Наконец, в 1988 году состоялся Десятый Ташкентский кинофестиваль, оказавшийся и последним. Его формат существенно отличался – был более консервативным по сравнению с предшествующими, как в формальном, так и в идеологическом плане. Ввели конкурсную программу, а вместе с ней и награды: «Золотой симург» [386] за лучший фильм, призы за сохранение традиций национального кинематографа, за лучший дебют, за лучшую мужскую и женскую роль. В отличие от прежних фестивалей, продолжавшихся по десять дней, этот уложился в неделю. Появились новые форматы, такие как конкурс красоты. Фестиваль проходил без своего знаменитого лозунга «За мир, социальный прогресс и свободу народов», а режиссерскому семинару дали другое название – «Социализм и демократия». Но важнее даже не эти реформы, а язвительный тон, каким говорили о фестивале его участники, как советские, так и иностранные. Этот тон чувствовался в разных советских изданиях, писавших о фестивале, от «Правды», откуда взяты первые три цитаты из приведенных ниже, до «Искусства кино», откуда взяты следующие три.
Луис Альберто Гарсия, кубинский актер, исполнитель главной роли в кубинском конкурсном фильме «Подпольщики» (Clandestinos, 1987):
На земле Узбекистана я открыл для себя огромный материк кино, малознакомый мне прежде. Но понравившиеся работы, как правило, сосредоточены в информационных, ретроспективных показах. Что же касается конкурса, то из 11 представленных на нем фильмов, на мой взгляд, лишь несколько отвечают требованиям истинного искусства. Для международного фестиваля такого масштаба и уровня сложившееся положение нельзя считать естественным.

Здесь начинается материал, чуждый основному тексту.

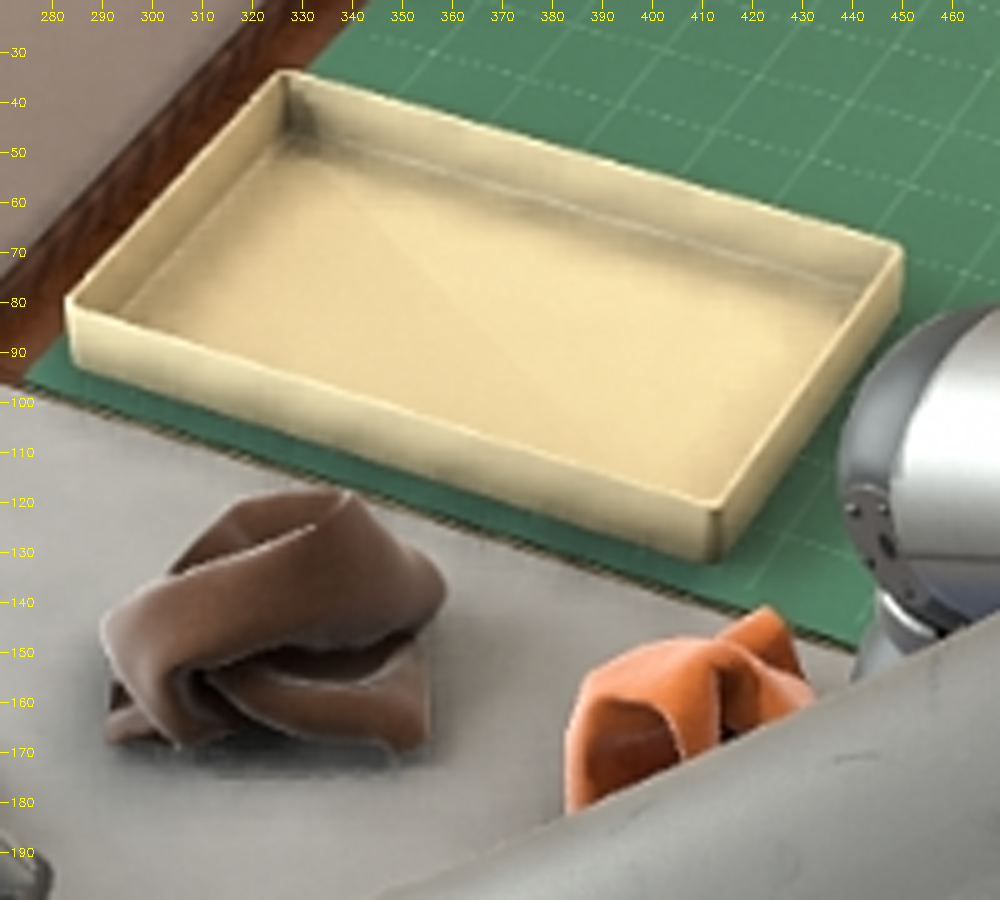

Сухейль Бен-Барка, режиссер, генеральный директор национального киноцентра Марокко:
В Ташкенте в эти дни много говорят о позитивных изменениях в статусе и облике фестиваля. Думаю, их все же не следует переоценивать. Фестиваль пока так и не обрел своего лица. В его работе по-прежнему много шаблонного, традиционного, заемного у престижных кинематографических собратьев – начиная от выборов «Миссис Фестиваль» и кончая изготовлением призов.